Channel 12 cited unnamed political sources as asserting that Netanyahu’s demand for an independent investigation into law enforcement authorities’ conduct was part of a strategy to postpone the resumption of his trial.
The sources said they believed the prime minister hopes the establishment of an independent inquiry committee would allow him to submit a request for his trial to be put on hold until the misconduct allegations against prosecutors are properly addressed.

Monday’s explosive Channel 12 report also claimed police mishandled the case of a Bedouin man who was shot dead in 2017, with police falsely claiming Yaqoub Abu al-Qia’an was carrying out a terror attack.

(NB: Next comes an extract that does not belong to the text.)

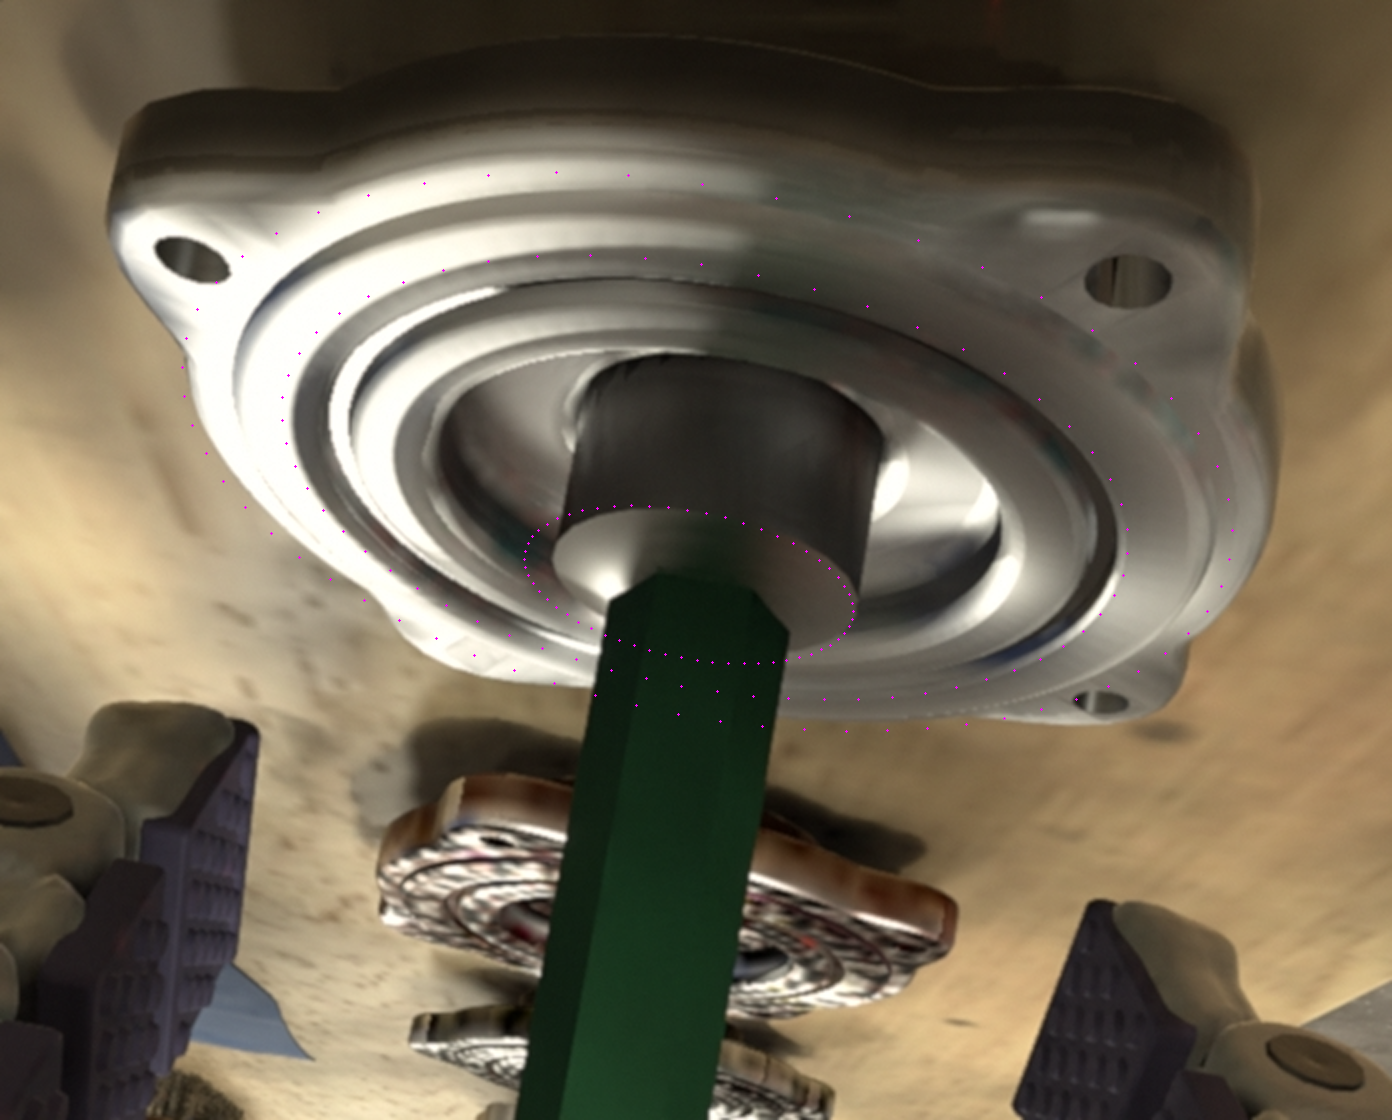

The report said Nitzan had suppressed evidence that would have challenged then-police chief Roni Alsheikh’s assertion that Abu al-Qia’an was a terrorist. On Tuesday, Netanyahu officially apologized for the government’s repeated insistence that Abu al-Qia’an was a terrorist. He claimed law enforcement officials had sought “to turn [Abu al-Qia’an] into a terrorist in order to hurt me.”
Frustration over the Monday Channel 12 report spilled over into the Knesset Wednesday, with Likud Minister David Amsalem declaring that he would use his post to prevent the key Ministerial Committee for Legislation from meeting until the leaders of Likud and Blue and White hash out their differences.

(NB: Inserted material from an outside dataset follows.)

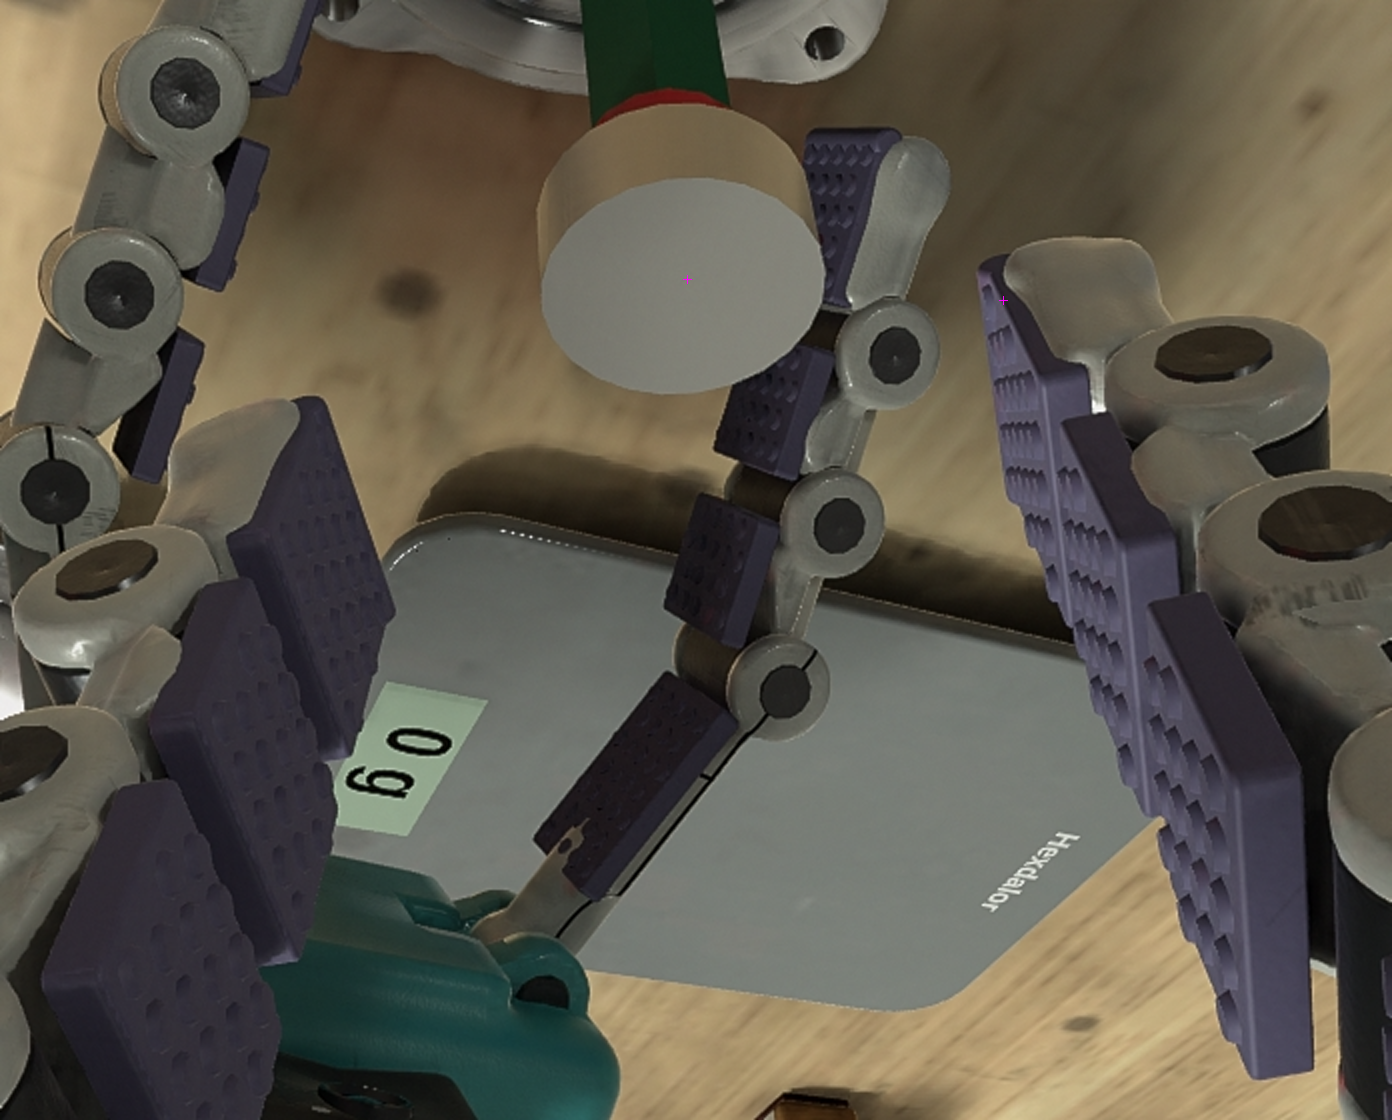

Amsalem made the remarks after Justice Minister Avi Nissenkorn accused Netanyahu of “cynically” exploiting the 2017 police killing of Abu al-Qia’an for his own political gain.

Blue and White MK Izhar Shay on Thursday told Radio 103FM that his party would not “allow cynical use of the death of the teacher in Umm al-Hiran, which is a tragic incident in itself, or of faults that may or may not have occurred in the prosecution.
“For that, we have the institutions that know how to investigate and deal with those question marks,” he added. “We won’t allow Israel’s gatekeepers to be taken hostage.”
Mandelblit on Wednesday denied that the state prosecution had ever declared Abu al-Qia’an a terrorist, calling it a “false claim.”
“The goal of these claims is to delegitimize the law enforcement system and its decisions on matters relating to the prime minister.”
Moreover, his office said in a statement that “the tragic event [of Abu al-Qia’an’s killing] and the investigation that followed [have] nothing to do with the prime minister.”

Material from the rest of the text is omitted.